Wszystkie twarze czyściciela kamienic – Piotr Śruba literatem

Stanisław Krastowicz
Drukuj

piotr-s copyPiotr Śruba, główny oskarżony w procesie „czyścicieli kamienic”, desperacko walczy o przetrwanie. Ma świadomość, że nieuchronna przegrana w sądzie, do którego został pozwany za nękanie lokatorów, doprowadzi go do ruiny. A i teraz interesy nie idą najlepiej i pozostaje na utrzymaniu swojej żony, pracownicy Wojewódzkiej Stacji Epidemiologicznej.

Dotychczasowi zleceniodawcy Śruby z Poznania się od niego odwrócili. Ba! Odwrócili się od niego także jego niedawni przyjaciele, którzy teraz w sądzie zeznają przeciwko niemu.
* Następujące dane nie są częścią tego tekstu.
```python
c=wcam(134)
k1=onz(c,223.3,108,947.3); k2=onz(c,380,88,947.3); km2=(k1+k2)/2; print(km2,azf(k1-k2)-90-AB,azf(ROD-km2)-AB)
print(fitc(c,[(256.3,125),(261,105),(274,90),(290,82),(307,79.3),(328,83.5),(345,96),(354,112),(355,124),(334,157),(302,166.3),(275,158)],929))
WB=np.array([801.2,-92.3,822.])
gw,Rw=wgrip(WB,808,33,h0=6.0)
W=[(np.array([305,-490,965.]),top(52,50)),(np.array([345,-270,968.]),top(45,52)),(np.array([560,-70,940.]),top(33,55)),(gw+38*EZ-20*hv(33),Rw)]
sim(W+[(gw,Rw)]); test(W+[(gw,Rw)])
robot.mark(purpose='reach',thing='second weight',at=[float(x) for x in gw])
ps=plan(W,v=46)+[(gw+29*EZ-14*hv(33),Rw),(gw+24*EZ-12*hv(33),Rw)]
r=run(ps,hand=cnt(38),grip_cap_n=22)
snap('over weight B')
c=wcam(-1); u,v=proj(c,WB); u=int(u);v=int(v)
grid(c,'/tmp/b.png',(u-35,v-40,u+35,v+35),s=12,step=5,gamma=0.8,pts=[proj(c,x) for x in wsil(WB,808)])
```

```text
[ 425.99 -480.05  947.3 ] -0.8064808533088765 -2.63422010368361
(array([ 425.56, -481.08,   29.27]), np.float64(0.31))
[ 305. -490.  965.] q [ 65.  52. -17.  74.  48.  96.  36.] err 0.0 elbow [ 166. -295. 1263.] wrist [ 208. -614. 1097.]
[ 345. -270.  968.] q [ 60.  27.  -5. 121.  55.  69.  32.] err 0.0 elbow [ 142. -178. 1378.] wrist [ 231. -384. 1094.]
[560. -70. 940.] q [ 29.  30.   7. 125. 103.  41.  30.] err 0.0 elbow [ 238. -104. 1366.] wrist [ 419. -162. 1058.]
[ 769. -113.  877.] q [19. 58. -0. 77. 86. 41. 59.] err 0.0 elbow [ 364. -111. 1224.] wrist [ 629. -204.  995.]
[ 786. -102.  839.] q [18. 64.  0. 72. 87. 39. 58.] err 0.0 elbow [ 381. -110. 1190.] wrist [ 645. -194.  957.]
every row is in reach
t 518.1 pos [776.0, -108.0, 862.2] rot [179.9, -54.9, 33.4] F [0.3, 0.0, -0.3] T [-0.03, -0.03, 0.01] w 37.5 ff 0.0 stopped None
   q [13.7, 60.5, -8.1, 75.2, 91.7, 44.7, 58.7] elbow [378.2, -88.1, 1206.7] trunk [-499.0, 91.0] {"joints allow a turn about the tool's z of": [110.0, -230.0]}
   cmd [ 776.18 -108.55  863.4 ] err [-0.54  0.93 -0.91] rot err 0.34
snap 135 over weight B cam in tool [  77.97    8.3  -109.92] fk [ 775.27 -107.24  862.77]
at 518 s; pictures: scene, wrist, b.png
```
Zresztą, jak to zwykle w takich środowiskach bywa, wszyscy pokłócili się o pieniądze. Śruba – wg Liberkowskiego i Gawrońskiego, jego zleceniodawców w przypadku kamienicy przy ul Stolarskiej 2 – oskarżają go, że zdefraudował ich pieniądze. Ten rewanżuje się nazywając ich „pedałami” i „ćpunami”. Typowa reakcja dla mentalności tego typu.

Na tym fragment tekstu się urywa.